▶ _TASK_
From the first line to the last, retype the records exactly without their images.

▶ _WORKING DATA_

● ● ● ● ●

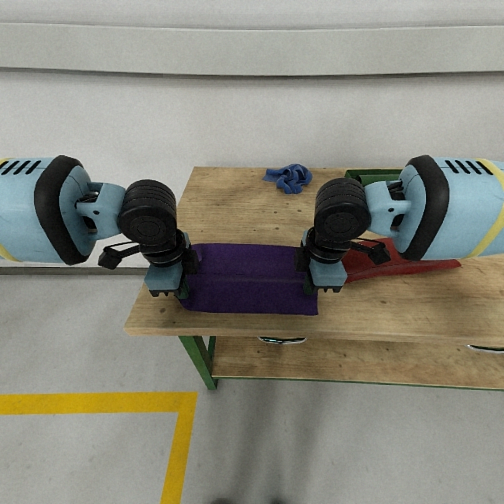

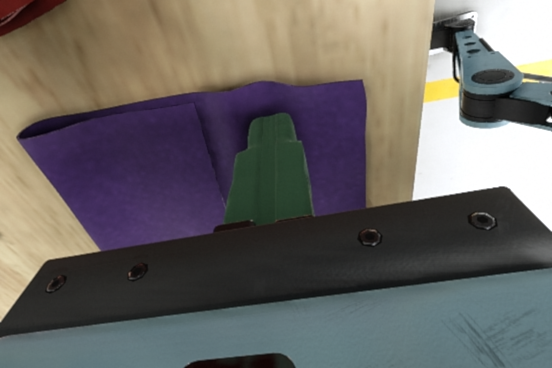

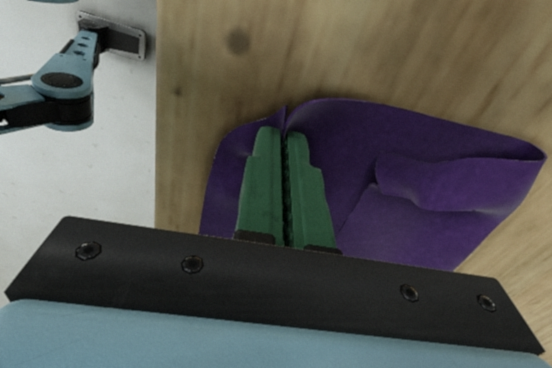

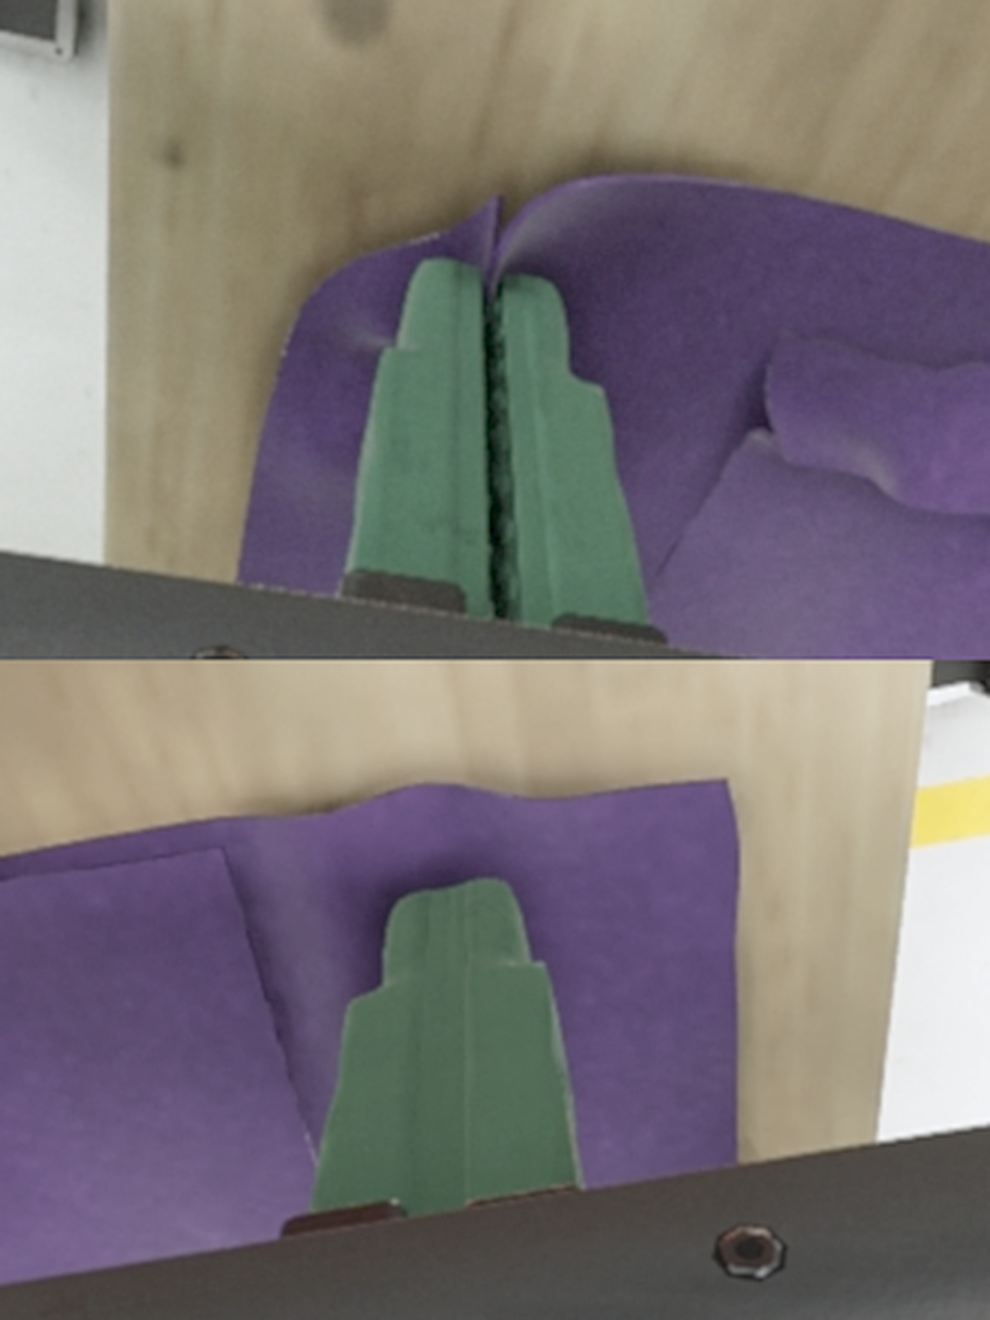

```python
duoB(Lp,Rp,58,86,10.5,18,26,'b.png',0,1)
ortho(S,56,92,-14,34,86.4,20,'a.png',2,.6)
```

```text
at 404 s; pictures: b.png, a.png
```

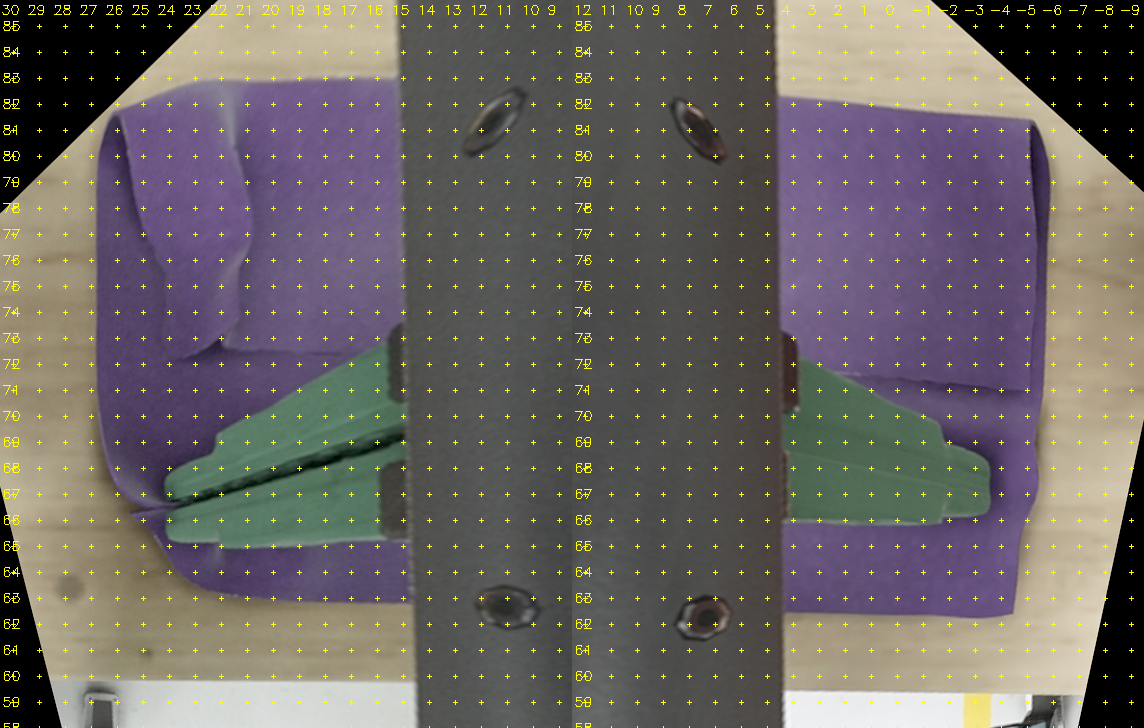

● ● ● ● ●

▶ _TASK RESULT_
```python
duoB(Lp,Rp,58,86,10.5,18,26,'b.png',0,1)
ortho(S,56,92,-14,34,86.4,20,'a.png',2,.6)
```

```text
at 404 s; pictures: b.png, a.png
```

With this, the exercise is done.